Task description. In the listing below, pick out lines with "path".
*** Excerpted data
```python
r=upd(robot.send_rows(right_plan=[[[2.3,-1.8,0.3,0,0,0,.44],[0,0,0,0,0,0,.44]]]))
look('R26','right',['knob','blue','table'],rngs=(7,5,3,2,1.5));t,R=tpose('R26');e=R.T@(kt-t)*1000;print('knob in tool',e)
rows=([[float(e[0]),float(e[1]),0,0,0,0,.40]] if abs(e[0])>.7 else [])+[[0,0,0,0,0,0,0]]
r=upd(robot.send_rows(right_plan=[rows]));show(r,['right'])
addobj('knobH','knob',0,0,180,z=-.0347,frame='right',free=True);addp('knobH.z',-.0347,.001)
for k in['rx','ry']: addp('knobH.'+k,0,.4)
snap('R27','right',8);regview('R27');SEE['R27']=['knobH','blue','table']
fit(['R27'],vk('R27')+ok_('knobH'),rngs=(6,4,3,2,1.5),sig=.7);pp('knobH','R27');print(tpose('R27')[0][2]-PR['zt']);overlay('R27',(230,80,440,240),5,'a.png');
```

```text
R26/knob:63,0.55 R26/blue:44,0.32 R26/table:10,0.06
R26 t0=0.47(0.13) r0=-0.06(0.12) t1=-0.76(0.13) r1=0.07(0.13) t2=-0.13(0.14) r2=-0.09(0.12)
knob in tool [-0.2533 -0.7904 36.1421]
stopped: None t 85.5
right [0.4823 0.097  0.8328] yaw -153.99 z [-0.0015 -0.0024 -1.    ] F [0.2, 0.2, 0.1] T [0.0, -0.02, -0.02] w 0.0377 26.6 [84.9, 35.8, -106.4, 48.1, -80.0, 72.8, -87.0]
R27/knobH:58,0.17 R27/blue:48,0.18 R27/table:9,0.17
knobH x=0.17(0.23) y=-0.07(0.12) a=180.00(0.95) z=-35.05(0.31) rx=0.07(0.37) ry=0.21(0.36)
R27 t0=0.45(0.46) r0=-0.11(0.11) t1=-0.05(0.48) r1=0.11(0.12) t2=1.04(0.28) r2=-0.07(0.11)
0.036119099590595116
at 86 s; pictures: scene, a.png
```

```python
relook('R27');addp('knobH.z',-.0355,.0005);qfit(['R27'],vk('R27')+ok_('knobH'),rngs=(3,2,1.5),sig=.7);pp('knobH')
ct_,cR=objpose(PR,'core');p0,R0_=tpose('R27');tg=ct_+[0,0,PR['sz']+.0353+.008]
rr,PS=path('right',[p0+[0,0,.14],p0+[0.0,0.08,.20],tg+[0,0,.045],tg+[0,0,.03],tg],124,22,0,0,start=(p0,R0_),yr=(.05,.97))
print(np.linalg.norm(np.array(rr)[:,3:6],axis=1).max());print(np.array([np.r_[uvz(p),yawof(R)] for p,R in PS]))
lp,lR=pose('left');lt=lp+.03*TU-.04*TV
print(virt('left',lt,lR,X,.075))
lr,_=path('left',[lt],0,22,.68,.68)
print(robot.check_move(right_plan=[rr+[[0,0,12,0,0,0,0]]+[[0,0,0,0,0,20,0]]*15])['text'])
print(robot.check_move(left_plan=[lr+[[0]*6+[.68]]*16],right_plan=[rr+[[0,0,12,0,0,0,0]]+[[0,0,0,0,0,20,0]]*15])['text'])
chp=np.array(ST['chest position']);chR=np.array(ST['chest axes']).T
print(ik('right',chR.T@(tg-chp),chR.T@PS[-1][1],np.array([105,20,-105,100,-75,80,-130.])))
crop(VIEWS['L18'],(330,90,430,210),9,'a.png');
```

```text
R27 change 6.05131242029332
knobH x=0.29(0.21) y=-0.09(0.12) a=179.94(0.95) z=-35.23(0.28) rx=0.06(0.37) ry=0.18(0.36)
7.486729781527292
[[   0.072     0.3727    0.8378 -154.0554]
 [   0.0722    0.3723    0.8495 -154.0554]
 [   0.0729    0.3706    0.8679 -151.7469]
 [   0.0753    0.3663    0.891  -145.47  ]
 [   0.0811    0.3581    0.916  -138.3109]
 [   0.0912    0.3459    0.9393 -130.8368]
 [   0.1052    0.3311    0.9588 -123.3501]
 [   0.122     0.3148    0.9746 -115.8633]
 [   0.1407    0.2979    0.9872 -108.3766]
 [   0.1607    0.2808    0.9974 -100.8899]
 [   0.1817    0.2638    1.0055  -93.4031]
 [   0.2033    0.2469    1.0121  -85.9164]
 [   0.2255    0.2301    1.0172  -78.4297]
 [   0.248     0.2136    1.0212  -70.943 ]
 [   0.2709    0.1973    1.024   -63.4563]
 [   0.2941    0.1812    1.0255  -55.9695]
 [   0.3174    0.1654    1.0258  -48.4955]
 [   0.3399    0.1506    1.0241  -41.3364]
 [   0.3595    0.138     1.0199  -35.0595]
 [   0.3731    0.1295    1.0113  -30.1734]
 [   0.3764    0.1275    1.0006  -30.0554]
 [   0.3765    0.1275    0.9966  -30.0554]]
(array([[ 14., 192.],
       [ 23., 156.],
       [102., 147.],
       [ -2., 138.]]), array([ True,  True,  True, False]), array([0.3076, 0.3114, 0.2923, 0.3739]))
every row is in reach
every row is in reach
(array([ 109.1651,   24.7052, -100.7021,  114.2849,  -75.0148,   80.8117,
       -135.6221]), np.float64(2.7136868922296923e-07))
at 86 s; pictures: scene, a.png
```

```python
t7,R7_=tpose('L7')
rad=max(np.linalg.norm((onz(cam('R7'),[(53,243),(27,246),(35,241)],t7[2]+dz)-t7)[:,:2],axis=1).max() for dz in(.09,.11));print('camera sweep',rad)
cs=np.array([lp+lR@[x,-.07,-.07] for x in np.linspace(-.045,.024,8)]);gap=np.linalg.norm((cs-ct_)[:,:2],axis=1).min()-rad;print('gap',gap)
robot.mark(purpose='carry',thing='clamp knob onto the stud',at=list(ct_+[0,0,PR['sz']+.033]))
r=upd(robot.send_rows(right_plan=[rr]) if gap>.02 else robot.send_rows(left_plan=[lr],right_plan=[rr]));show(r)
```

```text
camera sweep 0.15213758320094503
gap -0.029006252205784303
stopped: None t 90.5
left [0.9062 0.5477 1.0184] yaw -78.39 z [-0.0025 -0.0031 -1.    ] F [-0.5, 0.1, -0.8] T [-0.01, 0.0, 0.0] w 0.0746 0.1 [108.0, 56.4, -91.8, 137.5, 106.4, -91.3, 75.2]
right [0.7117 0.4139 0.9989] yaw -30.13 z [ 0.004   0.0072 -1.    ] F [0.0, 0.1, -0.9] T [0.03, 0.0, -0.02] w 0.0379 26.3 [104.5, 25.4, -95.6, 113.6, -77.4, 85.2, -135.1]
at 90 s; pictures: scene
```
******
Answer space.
rr,PS=path('right',[p0+[0,0,.14],p0+[0.0,0.08,.20],tg+[0,0,.045],tg+[0,0,.03],tg],124,22,0,0,start=(p0,R0_),yr=(.05,.97))
lr,_=path('left',[lt],0,22,.68,.68)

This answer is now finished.